Some of the research makes for uncomfortable reading. The Hart and Risley Report of 1995 showed that a disadvantaged three-year-old has only one-third the vocabulary of a more advantaged peer. The Department of Education in Ireland estimates that one-third of children leaving designated disadvantaged primary schools are reading at an inferior level to the mainstream.
The anecdotal evidence can be dispiriting. Young offenders who sign their charge sheets with an ‘x’. Teachers who talk of children in their classes who have not one single book at home. Older people who resort to blaming their inability to read menus because they ‘can’t find their glasses’. And inevitably those who fall out of education fall into the arms of those who will lead them in more destructive ways.
The inability to read affects everything about an individual’s life — from their ability to access important information to suffering from low self-esteem and, most brutal of all, that the greatest works of literature, poetry and prose are alien to them. The very description of vivid human emotion is closed to them. This is floor of common decency that we shouldn’t allow any citizen to fall beneath.

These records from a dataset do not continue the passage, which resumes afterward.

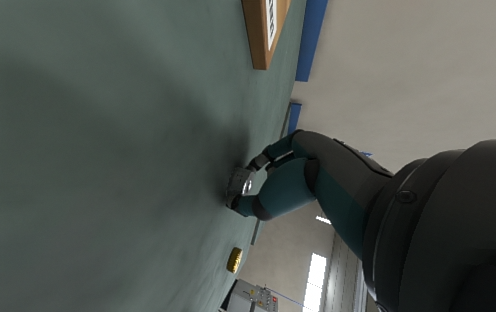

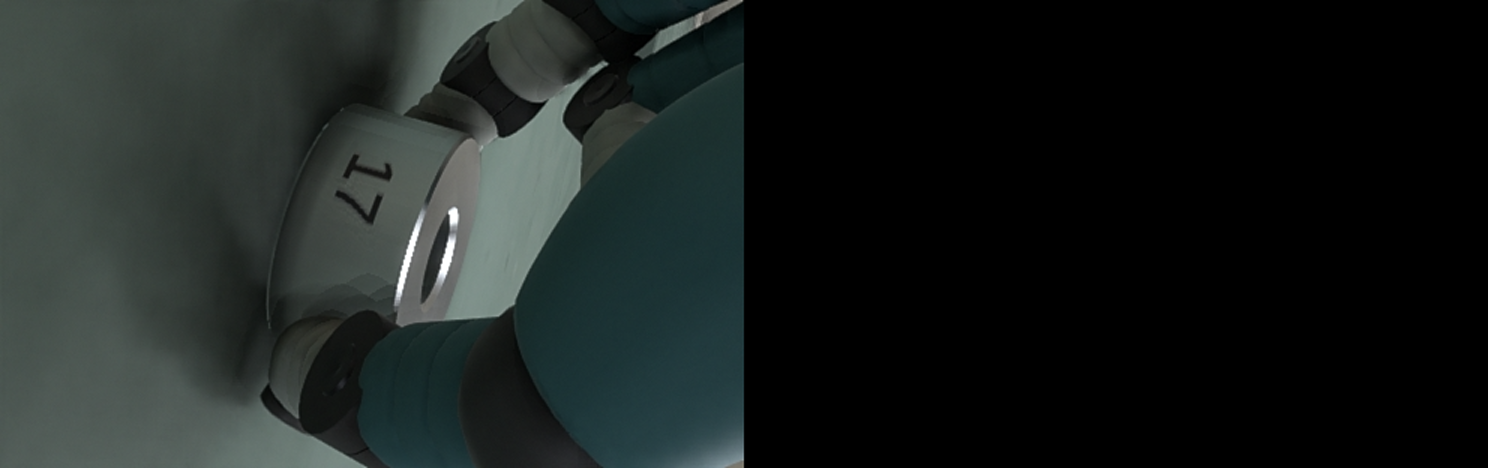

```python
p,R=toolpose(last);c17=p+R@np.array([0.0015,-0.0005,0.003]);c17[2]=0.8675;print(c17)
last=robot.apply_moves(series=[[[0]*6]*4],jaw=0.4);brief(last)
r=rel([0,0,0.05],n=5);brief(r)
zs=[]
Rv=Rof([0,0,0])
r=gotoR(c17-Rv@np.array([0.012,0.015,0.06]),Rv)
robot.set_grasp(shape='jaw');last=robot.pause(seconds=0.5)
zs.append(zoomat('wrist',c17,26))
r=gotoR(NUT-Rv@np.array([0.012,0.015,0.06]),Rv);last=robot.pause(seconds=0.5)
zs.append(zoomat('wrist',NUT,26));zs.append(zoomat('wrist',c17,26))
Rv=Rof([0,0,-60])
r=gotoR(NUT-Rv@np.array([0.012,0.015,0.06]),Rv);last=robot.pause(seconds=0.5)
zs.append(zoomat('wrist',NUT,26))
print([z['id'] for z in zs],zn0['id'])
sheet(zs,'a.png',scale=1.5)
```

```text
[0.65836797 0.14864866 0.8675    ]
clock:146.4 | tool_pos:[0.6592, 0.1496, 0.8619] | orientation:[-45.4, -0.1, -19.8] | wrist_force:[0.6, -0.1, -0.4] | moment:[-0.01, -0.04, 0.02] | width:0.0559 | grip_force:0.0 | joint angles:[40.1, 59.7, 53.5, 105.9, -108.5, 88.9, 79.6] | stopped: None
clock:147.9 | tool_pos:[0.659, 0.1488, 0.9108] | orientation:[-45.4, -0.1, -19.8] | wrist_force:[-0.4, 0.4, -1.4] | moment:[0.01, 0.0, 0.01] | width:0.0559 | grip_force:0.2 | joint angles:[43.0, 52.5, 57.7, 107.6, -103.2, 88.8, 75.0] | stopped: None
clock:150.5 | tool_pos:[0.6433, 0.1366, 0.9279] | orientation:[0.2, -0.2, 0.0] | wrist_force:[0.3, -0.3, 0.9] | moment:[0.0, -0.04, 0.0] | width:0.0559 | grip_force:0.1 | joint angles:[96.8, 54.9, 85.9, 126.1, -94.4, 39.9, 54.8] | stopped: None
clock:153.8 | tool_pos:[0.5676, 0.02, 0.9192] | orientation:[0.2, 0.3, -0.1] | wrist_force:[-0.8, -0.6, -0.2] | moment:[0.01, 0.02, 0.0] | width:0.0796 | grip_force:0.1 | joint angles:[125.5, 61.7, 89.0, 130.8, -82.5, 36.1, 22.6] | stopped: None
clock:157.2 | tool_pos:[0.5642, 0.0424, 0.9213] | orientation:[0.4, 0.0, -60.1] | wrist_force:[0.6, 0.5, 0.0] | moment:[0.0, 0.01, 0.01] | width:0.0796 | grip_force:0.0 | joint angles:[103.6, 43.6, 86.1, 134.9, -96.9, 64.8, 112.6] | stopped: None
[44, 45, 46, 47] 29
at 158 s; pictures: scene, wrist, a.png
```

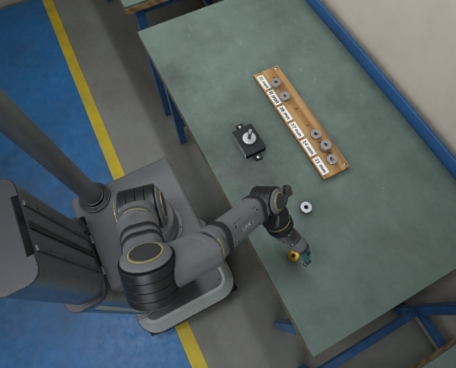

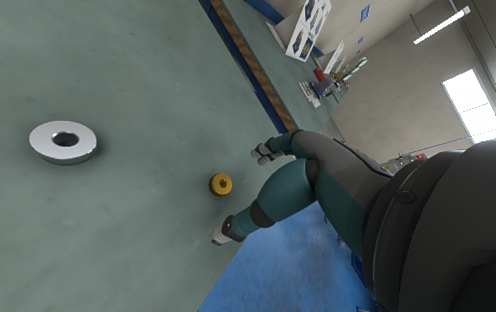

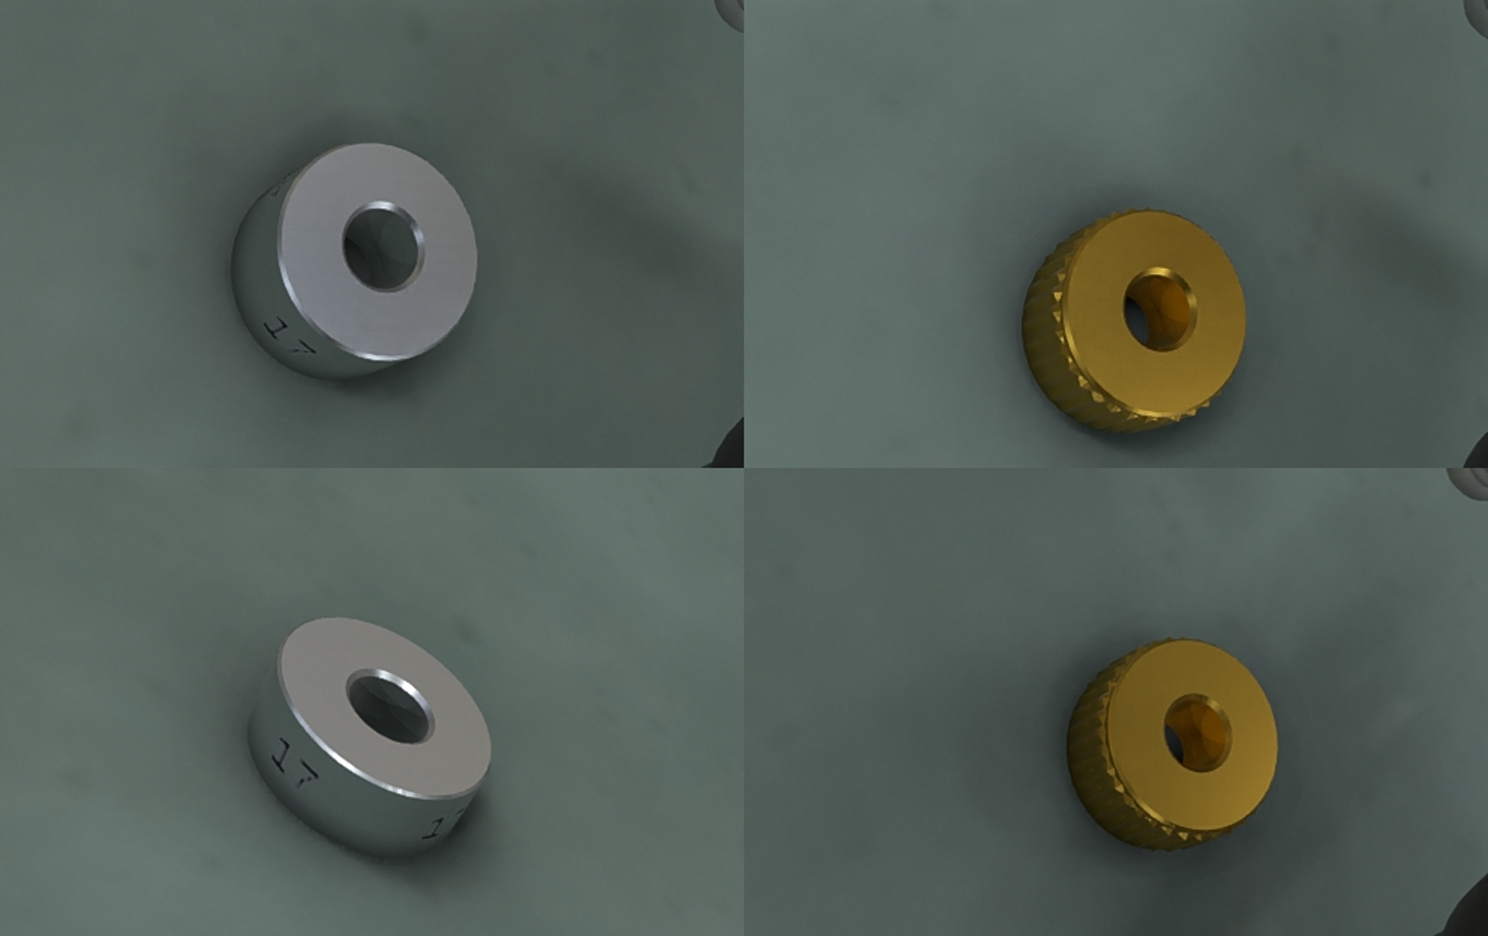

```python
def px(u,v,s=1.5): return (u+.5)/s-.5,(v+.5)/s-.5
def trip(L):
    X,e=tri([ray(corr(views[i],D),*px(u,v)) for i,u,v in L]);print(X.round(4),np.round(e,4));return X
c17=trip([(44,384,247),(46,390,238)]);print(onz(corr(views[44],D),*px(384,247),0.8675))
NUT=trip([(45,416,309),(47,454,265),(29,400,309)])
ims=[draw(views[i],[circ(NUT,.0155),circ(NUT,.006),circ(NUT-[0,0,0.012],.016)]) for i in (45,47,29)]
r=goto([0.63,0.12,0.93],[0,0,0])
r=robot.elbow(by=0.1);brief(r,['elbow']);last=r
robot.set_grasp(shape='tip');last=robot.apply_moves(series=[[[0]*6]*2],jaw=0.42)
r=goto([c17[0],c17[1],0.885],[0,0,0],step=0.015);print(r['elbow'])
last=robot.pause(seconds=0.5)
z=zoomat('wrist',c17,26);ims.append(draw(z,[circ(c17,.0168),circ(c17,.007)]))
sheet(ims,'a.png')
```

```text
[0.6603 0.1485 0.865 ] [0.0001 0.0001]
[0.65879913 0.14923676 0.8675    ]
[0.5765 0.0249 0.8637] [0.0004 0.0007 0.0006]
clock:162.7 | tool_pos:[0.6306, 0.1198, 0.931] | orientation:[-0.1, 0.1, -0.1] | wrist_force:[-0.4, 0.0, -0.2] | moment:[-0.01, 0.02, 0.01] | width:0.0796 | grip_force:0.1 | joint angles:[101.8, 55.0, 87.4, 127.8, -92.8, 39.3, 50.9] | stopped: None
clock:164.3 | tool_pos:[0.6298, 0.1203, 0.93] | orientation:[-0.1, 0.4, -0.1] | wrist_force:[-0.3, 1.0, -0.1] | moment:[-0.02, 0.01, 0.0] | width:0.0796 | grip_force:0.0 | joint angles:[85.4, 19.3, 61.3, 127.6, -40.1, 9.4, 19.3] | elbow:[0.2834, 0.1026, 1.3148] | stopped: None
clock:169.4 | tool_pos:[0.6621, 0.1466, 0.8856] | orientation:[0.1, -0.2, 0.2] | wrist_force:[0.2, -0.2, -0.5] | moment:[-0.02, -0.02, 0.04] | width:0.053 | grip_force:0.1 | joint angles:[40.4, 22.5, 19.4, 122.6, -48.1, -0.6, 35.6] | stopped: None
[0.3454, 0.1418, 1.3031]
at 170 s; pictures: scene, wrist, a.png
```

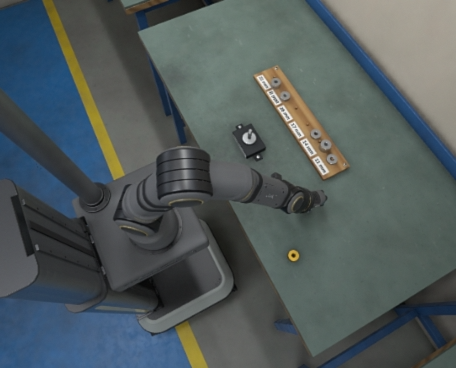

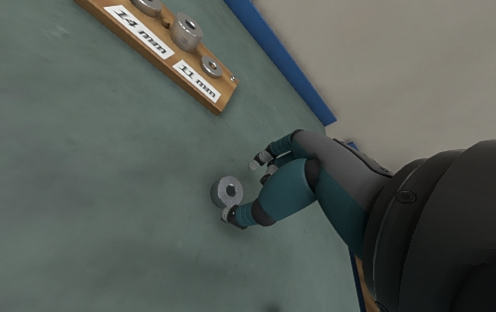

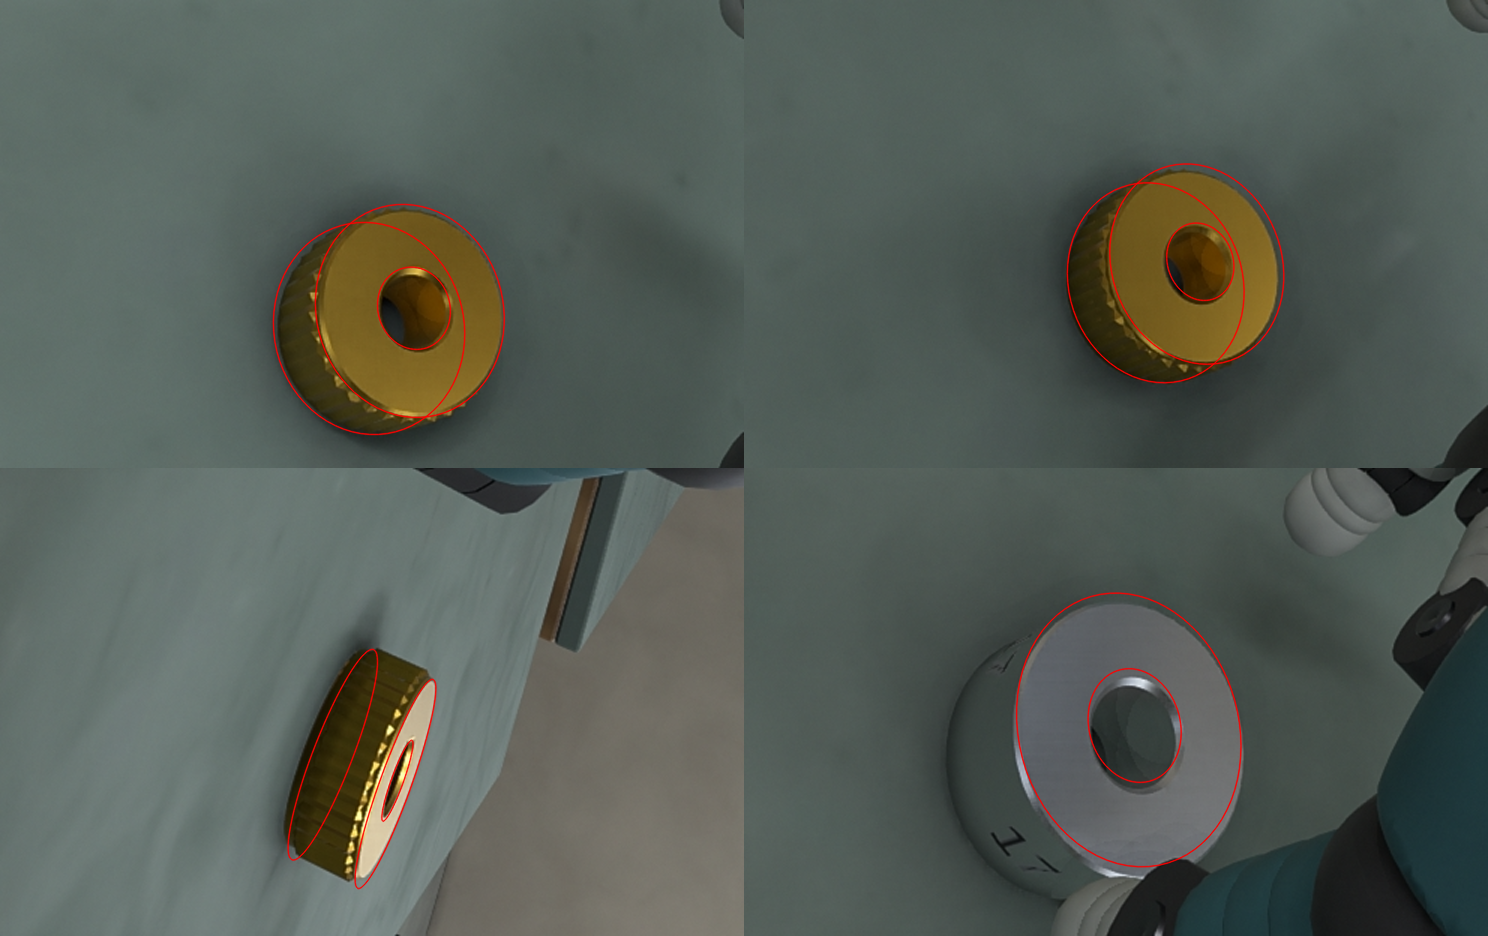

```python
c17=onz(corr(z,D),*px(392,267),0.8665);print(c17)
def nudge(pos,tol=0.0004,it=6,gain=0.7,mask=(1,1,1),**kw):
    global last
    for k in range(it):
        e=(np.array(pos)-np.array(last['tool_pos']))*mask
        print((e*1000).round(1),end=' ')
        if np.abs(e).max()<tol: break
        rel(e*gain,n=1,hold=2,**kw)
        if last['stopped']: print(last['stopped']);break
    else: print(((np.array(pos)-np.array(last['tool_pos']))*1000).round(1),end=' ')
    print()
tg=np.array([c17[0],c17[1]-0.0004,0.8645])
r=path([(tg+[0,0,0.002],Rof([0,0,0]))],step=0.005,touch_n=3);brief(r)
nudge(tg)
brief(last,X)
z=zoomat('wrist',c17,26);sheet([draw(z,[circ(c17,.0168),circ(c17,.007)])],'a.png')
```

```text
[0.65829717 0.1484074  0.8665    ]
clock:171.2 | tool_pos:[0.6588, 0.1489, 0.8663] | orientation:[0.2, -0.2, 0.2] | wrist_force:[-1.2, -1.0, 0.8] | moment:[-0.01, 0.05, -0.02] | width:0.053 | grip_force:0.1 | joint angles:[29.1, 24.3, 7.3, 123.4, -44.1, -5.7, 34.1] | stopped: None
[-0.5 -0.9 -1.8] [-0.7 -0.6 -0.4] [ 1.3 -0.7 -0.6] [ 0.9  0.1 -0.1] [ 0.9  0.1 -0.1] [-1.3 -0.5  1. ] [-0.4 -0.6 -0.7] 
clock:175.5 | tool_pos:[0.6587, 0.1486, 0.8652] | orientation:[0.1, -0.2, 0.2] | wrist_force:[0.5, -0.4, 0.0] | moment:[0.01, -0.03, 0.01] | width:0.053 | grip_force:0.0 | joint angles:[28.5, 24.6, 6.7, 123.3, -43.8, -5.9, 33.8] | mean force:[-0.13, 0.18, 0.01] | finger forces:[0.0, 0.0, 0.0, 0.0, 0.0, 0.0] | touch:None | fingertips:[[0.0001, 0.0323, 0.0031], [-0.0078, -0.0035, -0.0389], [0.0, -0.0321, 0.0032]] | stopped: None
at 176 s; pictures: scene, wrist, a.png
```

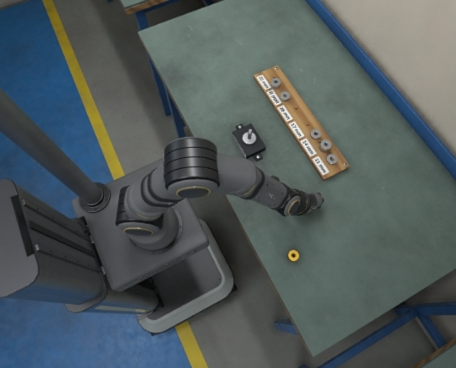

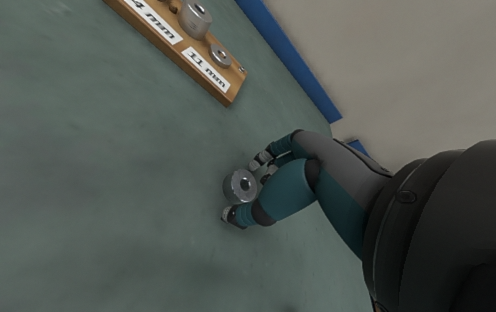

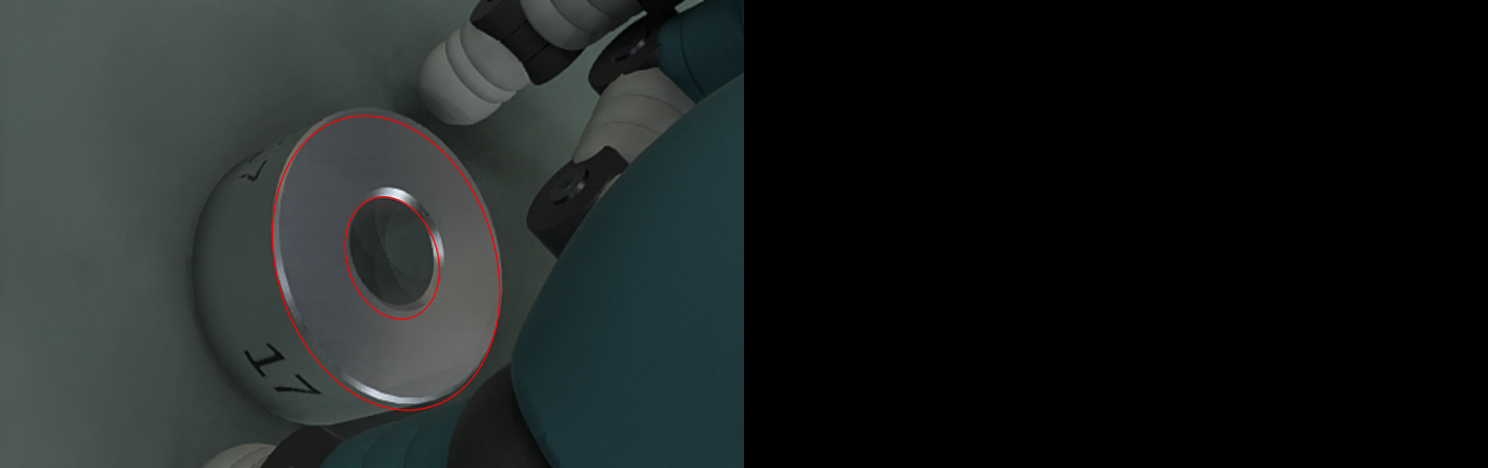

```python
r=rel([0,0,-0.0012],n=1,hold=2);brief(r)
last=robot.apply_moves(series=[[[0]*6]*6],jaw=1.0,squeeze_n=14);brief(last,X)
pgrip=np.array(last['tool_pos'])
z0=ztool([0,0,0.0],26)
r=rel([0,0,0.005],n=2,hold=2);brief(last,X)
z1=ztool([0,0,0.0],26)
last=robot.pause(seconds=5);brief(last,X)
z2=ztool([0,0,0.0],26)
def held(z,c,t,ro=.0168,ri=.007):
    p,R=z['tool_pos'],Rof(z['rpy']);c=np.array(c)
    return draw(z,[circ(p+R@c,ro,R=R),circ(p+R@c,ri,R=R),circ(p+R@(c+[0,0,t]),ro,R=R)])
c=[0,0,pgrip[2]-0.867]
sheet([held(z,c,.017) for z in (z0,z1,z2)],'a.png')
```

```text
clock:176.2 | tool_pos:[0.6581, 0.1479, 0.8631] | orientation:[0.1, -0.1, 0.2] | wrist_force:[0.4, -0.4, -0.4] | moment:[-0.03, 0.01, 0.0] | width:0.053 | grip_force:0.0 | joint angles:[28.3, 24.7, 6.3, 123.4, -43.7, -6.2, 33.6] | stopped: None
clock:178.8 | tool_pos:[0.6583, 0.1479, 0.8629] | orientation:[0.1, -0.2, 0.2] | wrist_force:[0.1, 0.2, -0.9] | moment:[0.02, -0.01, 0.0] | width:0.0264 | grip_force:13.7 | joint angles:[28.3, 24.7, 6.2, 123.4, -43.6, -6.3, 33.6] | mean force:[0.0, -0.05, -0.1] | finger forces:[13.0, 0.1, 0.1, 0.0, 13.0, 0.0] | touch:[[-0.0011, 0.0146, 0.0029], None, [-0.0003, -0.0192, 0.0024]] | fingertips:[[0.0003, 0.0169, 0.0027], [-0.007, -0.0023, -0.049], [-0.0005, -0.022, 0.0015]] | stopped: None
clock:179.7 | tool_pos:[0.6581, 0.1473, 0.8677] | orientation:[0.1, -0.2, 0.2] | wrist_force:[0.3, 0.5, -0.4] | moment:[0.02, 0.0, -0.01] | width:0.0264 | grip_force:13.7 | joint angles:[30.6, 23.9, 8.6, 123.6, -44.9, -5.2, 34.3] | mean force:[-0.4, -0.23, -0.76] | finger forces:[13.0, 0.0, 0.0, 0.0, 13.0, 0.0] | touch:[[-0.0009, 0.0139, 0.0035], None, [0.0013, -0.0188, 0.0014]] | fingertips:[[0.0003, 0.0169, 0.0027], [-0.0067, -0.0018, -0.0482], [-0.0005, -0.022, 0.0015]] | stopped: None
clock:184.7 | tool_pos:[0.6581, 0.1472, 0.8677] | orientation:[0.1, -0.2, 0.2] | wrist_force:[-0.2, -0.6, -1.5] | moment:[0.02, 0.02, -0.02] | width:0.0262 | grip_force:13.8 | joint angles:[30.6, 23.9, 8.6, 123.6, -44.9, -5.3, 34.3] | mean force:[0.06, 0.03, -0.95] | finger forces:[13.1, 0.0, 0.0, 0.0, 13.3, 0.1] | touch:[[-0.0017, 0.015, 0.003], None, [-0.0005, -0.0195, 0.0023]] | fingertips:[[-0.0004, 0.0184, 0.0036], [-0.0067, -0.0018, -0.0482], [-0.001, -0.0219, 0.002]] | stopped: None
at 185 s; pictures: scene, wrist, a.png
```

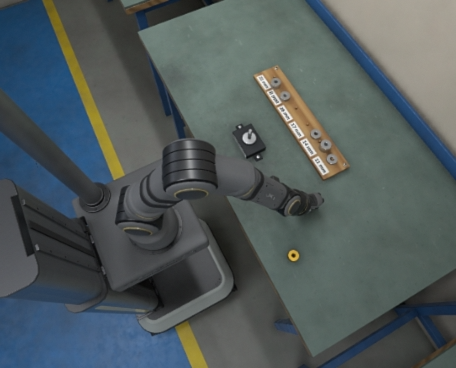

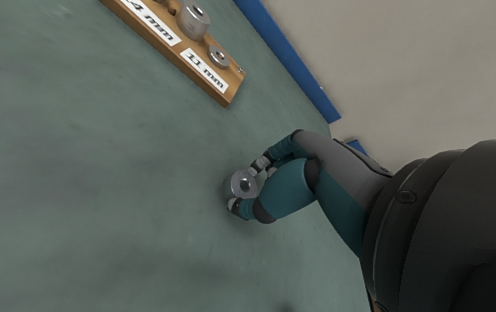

The argument that schools hold all of the responsibility for Irish literacy levels doesn’t stand up to scrutiny. Schools are obviously part of the solution, but family and community-based literacy models work best.
Middle-class families will have greater access to books in the home, a tradition of access to education at different levels and most likely a library with accessible opening hours. Not every community is the same. In fact it is only since 2006 that every library in Dublin City is open on a Saturday. Surely a seven-day opening for Irish libraries is something to which we can aspire without too much debate?
There is hope, as the Glasgow experiment has shown, but there are examples closer to home also. The Preparing for Life programme based in Darndale, north Dublin, which focuses on parenting from early pregnancy to school-going age, places great emphasis on positive reinforcement, diet, oral language and family literacy.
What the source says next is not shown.